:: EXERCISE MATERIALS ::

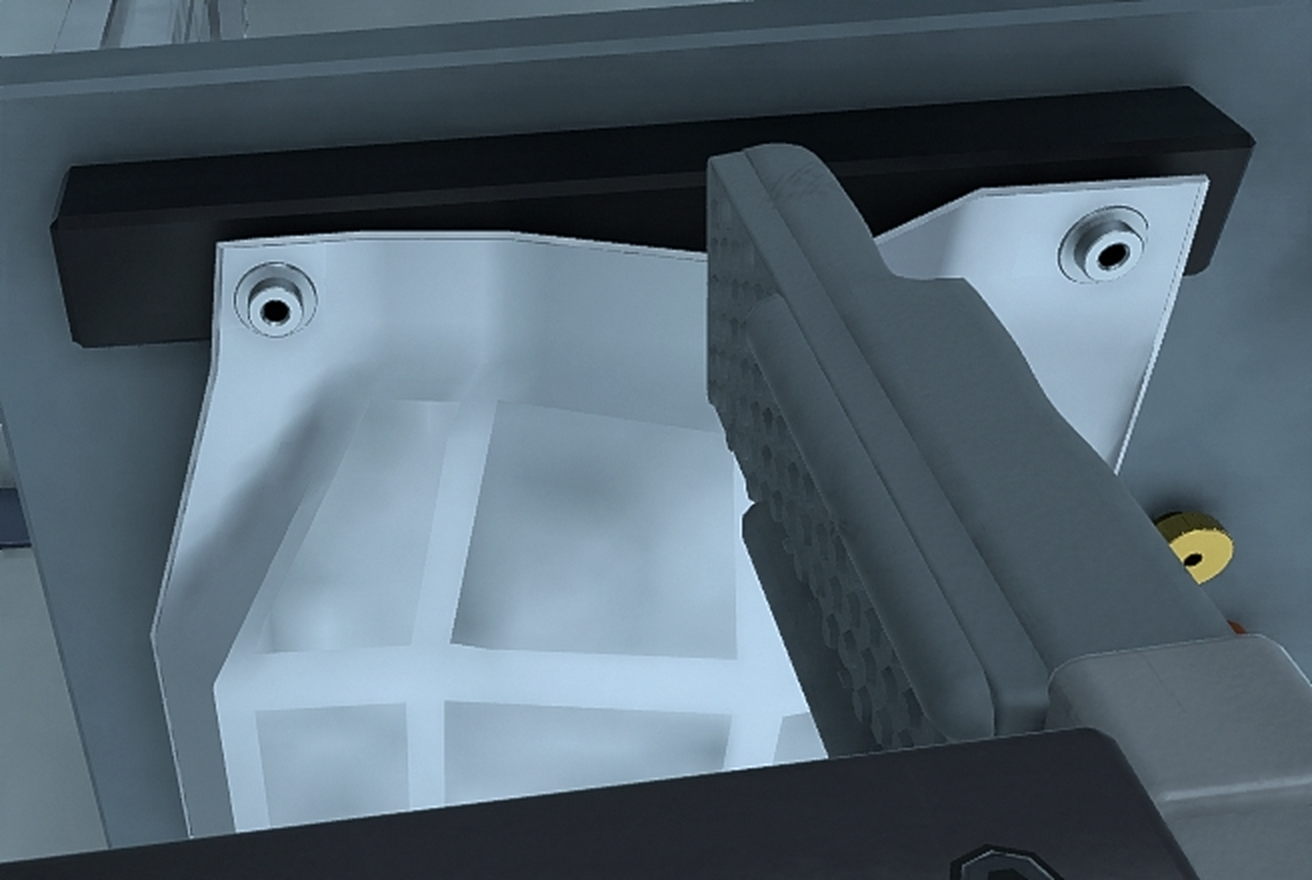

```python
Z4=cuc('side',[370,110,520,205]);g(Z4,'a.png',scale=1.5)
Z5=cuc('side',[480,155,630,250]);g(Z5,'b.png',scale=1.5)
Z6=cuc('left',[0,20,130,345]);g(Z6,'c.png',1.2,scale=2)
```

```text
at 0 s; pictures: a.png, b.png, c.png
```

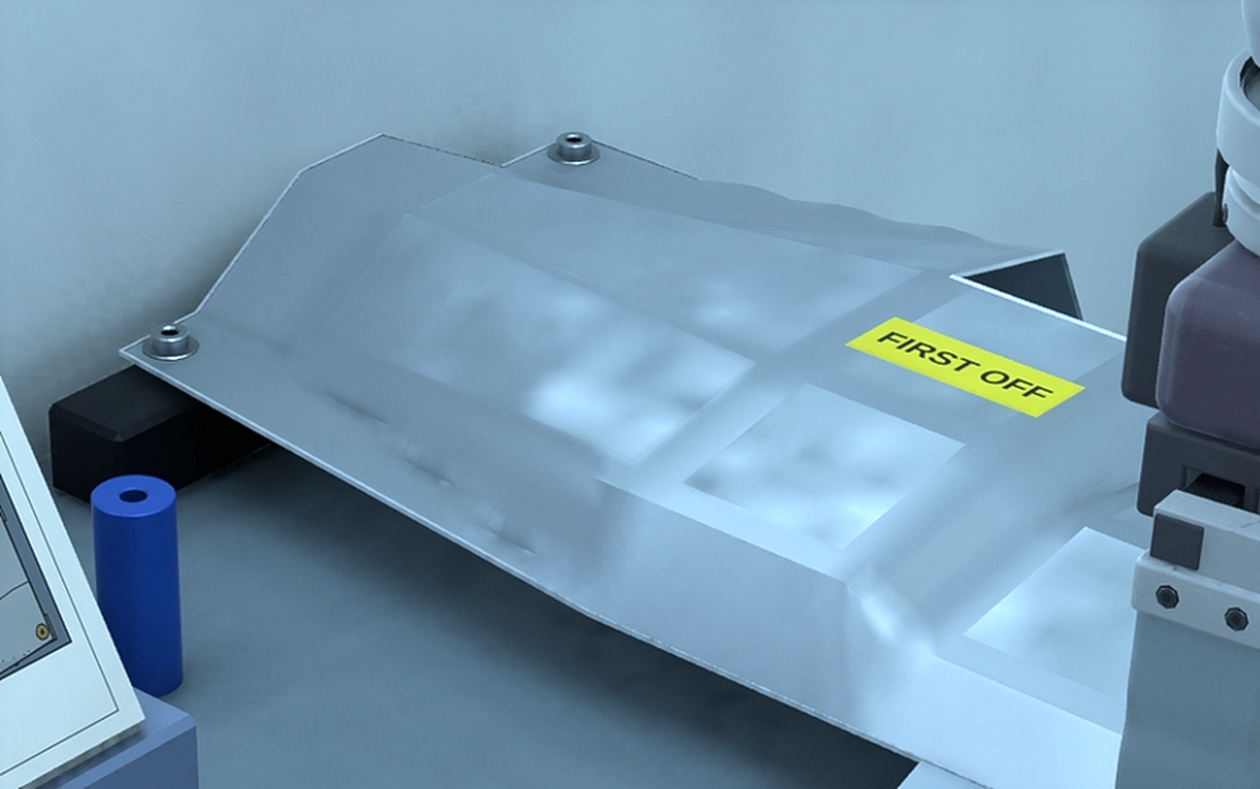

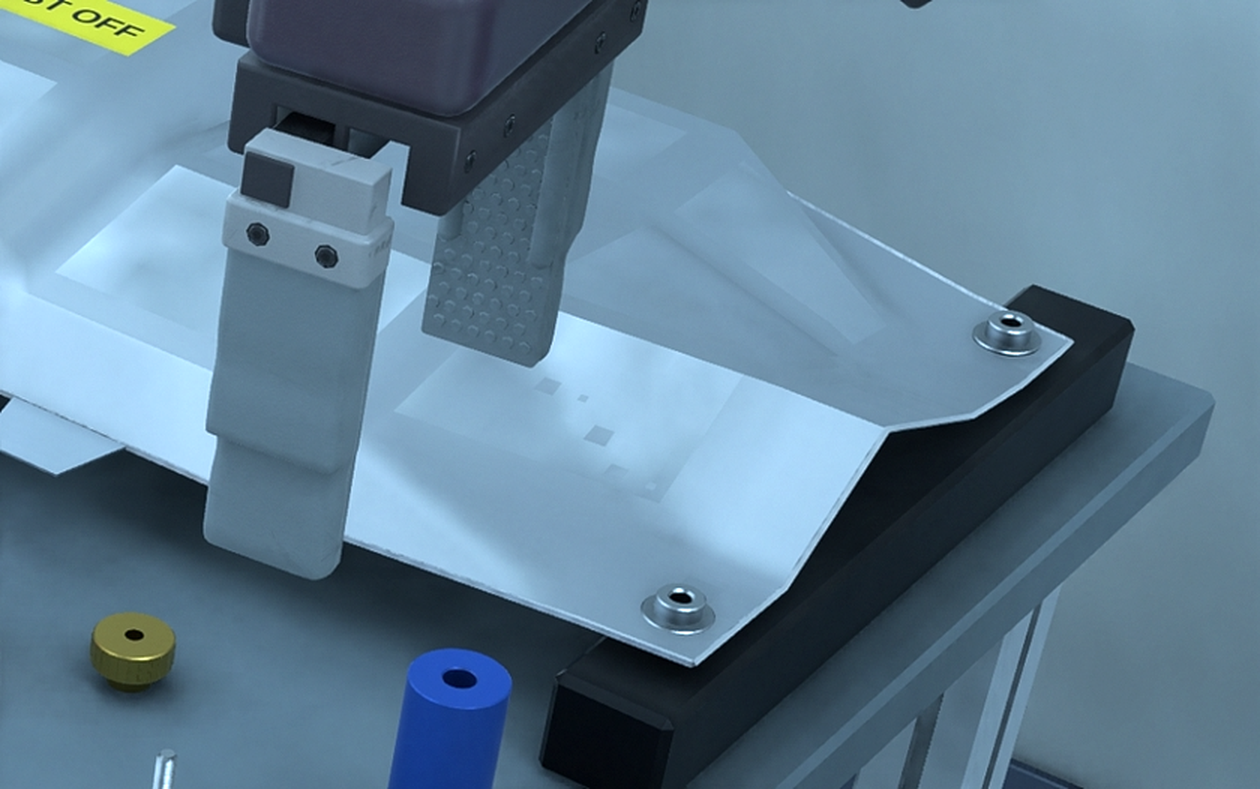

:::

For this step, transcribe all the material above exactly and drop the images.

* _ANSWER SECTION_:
```python
Z4=cuc('side',[370,110,520,205]);g(Z4,'a.png',scale=1.5)
Z5=cuc('side',[480,155,630,250]);g(Z5,'b.png',scale=1.5)
Z6=cuc('left',[0,20,130,345]);g(Z6,'c.png',1.2,scale=2)
```

```text
at 0 s; pictures: a.png, b.png, c.png
```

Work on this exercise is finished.